Ce néocolonialisme est pour nous à double tranchant : nous sommes particulièrement affectés, ici sur nos terres, par les impacts des industries extractives, mais aussi par les effets des changements climatiques qui résultent des activités de ces industries. Nos droits d’exploiter nos terres, pourtant protégés par la Constitution, sont bafoués. Les pays du G8 se servent de la crise climatique pour faire encore plus de profits.

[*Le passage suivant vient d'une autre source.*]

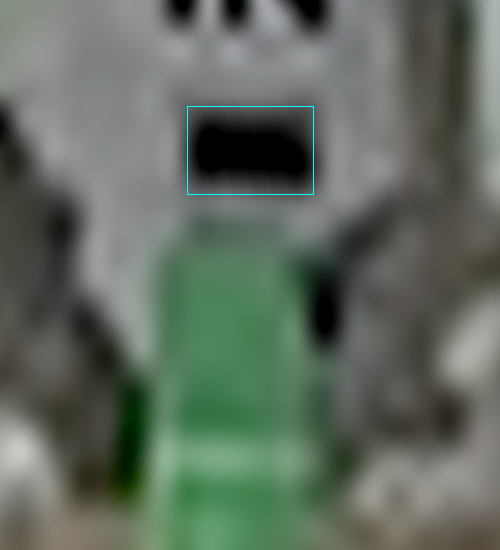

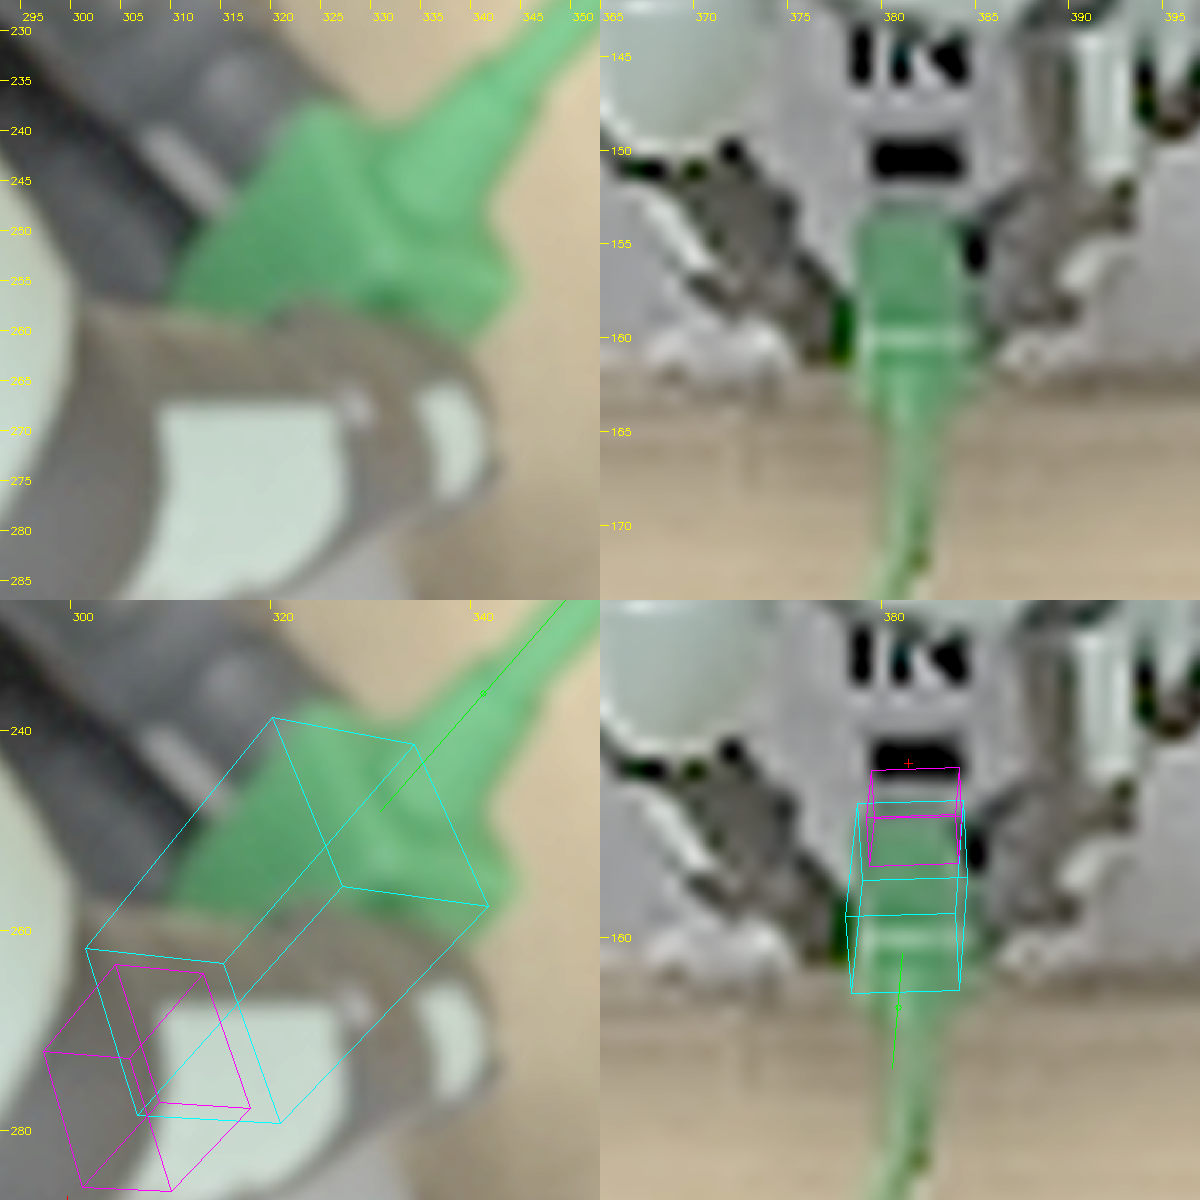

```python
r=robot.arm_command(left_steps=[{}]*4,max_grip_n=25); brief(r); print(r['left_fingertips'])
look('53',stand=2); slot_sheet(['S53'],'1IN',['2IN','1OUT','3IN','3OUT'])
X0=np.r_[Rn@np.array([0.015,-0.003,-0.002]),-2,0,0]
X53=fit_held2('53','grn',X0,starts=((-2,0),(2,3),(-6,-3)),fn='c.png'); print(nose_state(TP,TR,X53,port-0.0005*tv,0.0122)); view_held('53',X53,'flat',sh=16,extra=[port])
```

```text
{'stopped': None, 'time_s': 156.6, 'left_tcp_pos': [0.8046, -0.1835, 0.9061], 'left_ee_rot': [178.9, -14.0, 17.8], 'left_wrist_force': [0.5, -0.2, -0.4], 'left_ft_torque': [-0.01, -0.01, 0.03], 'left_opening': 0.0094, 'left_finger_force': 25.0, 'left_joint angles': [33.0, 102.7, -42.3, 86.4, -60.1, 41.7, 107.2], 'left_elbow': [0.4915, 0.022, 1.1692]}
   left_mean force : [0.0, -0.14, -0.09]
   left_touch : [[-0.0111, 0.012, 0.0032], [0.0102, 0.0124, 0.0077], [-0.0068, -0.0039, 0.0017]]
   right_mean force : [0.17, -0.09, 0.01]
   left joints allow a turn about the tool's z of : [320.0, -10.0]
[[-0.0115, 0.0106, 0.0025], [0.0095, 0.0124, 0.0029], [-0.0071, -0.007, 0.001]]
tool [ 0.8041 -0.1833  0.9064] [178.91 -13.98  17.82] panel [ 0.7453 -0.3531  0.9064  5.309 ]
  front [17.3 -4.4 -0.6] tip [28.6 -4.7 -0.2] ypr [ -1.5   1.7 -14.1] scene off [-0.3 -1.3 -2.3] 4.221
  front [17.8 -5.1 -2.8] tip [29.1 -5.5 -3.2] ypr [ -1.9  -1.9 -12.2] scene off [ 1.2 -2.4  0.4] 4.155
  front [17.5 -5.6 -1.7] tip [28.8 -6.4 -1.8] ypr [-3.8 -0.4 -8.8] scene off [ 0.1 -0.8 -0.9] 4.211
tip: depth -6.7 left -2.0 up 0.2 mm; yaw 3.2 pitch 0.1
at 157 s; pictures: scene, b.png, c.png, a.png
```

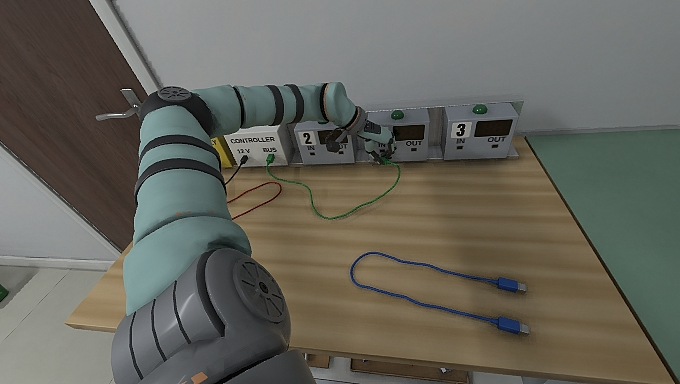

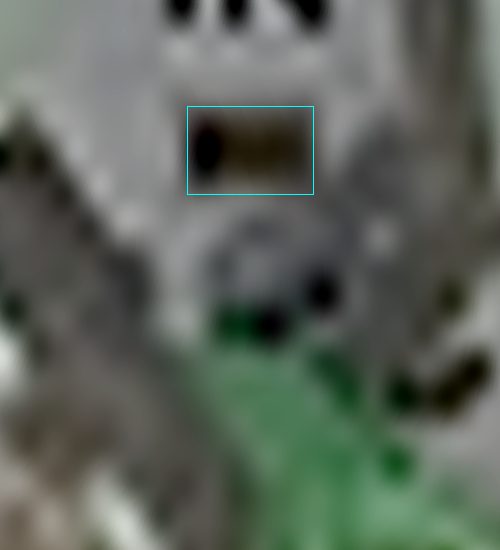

Les accords de libre-échange et les institutions comme la Banque mondiale permettent au Canada de compenser ailleurs le carbone qu’il émet ici. Les forêts sont devenues une marchandise : le Canada peut planter des palmiers à huile dans les pays du sud pour “compenser” le développement des sables bitumineux ici. Il est de notre devoir de ne pas exploiter ces ressources fossiles : notre région est le deuxième plus important puits de carbone de la planète ! Si le développement des sables bitumineux se poursuit, c’est l’avenir de l’humanité qui est en péril.»

Comment soutenir les peuples autochtones ?

Comme l’affirme Clayton, “la solidarité est l’outil le plus efficaces des mouvements sociaux.” La solidarité se pratique de plusieurs façons : en cherchant à s’informer, en faisant passer le message autour de soi, en envoyant des messages de soutien, en faisant pression sur les industriels et les gouvernements ou encore participant à des actions de terrain.

C’est votre solidarité et qui nous a permis d’empêcher la construction du barrage de São Luiz do Tapajós. Nous comptons sur votre mobilisation pour remporter d’autres victoires pour la planète, aux côtés des peuples autochtones.